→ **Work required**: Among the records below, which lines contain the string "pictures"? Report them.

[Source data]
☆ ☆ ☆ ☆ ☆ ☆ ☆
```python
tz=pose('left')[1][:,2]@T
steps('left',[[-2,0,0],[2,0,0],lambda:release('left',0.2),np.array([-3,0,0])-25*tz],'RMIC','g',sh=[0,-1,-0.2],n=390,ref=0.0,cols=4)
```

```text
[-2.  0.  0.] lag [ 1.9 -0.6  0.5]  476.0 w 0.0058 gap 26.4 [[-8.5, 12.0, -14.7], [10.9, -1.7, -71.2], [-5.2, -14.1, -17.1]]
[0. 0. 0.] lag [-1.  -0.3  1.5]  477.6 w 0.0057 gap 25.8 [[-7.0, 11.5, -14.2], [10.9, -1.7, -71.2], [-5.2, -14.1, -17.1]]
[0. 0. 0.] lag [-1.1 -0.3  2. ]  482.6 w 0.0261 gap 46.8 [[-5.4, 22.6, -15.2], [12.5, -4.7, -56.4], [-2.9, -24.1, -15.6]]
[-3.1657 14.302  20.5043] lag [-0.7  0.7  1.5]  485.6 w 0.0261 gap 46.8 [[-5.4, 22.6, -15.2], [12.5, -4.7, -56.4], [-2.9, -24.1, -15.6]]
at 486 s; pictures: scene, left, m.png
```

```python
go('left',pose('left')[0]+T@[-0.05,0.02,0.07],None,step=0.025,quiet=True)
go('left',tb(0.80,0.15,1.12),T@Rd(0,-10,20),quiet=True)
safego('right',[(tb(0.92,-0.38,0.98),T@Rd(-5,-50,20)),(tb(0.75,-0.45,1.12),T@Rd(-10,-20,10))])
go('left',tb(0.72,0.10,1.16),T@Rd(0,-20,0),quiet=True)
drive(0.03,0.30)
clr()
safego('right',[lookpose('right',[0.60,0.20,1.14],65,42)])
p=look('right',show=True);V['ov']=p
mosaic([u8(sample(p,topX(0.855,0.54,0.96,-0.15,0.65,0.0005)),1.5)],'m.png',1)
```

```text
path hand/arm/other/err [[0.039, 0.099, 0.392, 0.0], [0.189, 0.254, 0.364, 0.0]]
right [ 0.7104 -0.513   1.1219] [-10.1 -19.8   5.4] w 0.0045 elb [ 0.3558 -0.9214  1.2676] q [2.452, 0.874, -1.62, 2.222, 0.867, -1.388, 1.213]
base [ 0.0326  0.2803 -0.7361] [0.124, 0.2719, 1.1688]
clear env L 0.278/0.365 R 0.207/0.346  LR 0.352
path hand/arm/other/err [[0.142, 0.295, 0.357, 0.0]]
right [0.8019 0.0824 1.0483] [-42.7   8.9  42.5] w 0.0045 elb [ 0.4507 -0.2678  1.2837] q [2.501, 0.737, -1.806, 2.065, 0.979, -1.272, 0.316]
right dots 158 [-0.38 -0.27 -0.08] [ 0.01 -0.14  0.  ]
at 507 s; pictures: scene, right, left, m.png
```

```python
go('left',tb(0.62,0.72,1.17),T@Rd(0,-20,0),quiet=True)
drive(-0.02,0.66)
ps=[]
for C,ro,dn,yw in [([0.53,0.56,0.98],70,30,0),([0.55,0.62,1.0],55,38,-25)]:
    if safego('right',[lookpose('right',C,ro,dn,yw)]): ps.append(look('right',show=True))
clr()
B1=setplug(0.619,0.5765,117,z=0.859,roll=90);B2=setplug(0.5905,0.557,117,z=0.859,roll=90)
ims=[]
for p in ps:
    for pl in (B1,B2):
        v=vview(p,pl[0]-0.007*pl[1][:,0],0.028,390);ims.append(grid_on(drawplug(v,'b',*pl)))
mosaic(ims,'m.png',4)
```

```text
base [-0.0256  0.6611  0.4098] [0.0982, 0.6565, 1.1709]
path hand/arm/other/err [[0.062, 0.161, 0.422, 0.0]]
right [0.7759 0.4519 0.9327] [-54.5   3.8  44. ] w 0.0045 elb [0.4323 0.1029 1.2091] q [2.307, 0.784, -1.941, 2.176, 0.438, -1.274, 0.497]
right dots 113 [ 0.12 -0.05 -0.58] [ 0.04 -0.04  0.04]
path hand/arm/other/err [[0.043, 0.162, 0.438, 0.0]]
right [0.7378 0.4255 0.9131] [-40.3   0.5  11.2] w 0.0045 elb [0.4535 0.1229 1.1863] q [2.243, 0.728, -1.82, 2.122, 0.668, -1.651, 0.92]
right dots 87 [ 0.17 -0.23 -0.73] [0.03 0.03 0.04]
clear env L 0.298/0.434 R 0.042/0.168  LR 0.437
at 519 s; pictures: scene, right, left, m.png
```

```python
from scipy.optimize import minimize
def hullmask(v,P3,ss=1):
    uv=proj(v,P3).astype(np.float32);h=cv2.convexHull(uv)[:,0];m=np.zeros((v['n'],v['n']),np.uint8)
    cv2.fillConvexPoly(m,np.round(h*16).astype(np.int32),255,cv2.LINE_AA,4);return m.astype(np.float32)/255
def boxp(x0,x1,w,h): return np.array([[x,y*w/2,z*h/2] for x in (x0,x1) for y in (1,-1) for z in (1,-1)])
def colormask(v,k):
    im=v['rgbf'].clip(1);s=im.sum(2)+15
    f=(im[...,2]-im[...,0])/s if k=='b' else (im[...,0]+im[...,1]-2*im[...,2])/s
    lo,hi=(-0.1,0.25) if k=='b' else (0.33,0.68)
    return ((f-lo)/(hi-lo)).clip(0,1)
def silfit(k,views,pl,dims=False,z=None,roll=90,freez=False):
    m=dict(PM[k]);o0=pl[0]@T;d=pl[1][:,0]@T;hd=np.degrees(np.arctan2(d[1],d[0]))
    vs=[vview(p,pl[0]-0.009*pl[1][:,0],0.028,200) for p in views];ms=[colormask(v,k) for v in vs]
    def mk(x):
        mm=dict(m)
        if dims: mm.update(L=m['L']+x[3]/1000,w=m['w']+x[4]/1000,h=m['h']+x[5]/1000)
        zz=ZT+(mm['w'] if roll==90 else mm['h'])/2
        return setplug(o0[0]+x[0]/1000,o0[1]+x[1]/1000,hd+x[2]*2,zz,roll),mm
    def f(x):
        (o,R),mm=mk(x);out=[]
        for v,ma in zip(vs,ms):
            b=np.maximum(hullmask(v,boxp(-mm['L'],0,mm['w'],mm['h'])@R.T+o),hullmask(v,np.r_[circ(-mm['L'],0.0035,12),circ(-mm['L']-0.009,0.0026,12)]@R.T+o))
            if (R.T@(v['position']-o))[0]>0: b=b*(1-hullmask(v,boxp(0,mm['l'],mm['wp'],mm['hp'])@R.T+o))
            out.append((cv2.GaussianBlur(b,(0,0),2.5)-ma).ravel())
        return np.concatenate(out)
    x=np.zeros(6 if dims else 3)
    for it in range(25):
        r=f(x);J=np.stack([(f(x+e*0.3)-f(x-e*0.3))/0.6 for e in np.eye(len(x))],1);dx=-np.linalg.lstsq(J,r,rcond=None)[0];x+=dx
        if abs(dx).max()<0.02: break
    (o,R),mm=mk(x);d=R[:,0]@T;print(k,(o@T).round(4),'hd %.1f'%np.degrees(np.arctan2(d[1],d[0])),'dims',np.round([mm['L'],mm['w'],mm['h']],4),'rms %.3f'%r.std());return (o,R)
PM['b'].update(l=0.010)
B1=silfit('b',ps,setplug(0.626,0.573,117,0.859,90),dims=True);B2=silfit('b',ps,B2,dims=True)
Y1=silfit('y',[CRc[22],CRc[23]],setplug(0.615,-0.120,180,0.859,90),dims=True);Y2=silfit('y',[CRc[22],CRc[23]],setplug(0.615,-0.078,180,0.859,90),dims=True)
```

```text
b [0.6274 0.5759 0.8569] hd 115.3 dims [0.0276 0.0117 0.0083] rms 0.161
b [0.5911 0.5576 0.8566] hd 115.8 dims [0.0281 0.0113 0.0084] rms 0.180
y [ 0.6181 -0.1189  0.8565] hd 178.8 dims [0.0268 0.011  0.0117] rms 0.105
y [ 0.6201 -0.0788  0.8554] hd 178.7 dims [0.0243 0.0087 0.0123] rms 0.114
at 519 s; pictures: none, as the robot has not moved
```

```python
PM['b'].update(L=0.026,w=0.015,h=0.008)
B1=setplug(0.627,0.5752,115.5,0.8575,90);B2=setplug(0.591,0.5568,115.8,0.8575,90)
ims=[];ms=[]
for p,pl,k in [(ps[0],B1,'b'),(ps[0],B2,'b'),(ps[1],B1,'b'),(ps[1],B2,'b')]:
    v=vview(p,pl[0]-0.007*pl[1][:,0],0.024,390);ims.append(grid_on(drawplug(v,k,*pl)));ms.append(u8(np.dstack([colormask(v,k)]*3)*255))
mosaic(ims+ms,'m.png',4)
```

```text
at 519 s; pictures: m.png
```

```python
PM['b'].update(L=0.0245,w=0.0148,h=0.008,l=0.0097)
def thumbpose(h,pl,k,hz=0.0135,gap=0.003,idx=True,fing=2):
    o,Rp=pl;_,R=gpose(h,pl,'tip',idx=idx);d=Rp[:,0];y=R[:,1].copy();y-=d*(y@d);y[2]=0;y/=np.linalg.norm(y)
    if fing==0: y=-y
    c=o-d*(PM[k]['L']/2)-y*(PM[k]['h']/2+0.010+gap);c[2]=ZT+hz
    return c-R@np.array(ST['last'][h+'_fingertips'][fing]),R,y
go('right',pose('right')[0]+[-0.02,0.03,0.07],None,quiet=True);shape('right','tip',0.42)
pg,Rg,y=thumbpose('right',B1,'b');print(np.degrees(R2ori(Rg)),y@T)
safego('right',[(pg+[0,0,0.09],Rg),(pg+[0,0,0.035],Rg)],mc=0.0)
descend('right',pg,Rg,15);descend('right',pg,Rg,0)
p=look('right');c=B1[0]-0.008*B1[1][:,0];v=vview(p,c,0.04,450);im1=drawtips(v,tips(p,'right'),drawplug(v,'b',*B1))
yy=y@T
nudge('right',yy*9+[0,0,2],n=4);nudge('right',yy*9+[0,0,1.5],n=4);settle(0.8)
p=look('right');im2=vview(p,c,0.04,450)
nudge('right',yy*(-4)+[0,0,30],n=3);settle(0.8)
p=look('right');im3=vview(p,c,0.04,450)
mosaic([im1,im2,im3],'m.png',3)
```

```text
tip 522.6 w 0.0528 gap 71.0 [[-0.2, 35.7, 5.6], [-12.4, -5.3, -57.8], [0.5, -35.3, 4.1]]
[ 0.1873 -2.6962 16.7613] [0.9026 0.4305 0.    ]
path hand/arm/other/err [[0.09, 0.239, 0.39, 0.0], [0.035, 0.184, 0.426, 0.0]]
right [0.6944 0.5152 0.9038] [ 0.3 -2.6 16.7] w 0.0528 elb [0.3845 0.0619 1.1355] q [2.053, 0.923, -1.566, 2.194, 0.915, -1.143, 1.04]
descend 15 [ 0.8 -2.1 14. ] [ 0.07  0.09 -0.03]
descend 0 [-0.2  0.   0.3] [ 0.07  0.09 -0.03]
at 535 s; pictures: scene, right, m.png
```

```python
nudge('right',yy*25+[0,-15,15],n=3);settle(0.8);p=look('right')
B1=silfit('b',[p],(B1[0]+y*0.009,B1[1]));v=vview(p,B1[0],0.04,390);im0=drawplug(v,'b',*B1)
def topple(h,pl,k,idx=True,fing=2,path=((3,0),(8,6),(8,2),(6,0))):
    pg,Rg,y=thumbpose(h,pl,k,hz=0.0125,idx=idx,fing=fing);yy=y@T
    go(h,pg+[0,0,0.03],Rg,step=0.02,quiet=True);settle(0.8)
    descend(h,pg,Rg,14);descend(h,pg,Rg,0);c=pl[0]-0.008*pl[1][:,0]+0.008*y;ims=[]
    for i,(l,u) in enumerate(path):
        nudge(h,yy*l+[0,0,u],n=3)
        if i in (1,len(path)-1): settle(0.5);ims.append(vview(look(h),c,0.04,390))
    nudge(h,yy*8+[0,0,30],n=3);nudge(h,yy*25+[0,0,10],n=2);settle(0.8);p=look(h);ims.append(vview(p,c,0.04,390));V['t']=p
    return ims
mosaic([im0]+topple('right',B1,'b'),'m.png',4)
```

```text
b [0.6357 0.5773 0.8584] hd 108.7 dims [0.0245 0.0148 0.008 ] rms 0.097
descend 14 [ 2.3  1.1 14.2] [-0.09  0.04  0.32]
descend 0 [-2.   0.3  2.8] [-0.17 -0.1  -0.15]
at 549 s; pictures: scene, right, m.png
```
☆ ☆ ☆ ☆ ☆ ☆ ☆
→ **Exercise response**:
at 486 s; pictures: scene, left, m.png
at 507 s; pictures: scene, right, left, m.png
at 519 s; pictures: scene, right, left, m.png
at 519 s; pictures: none, as the robot has not moved
at 519 s; pictures: m.png
at 535 s; pictures: scene, right, m.png
at 549 s; pictures: scene, right, m.png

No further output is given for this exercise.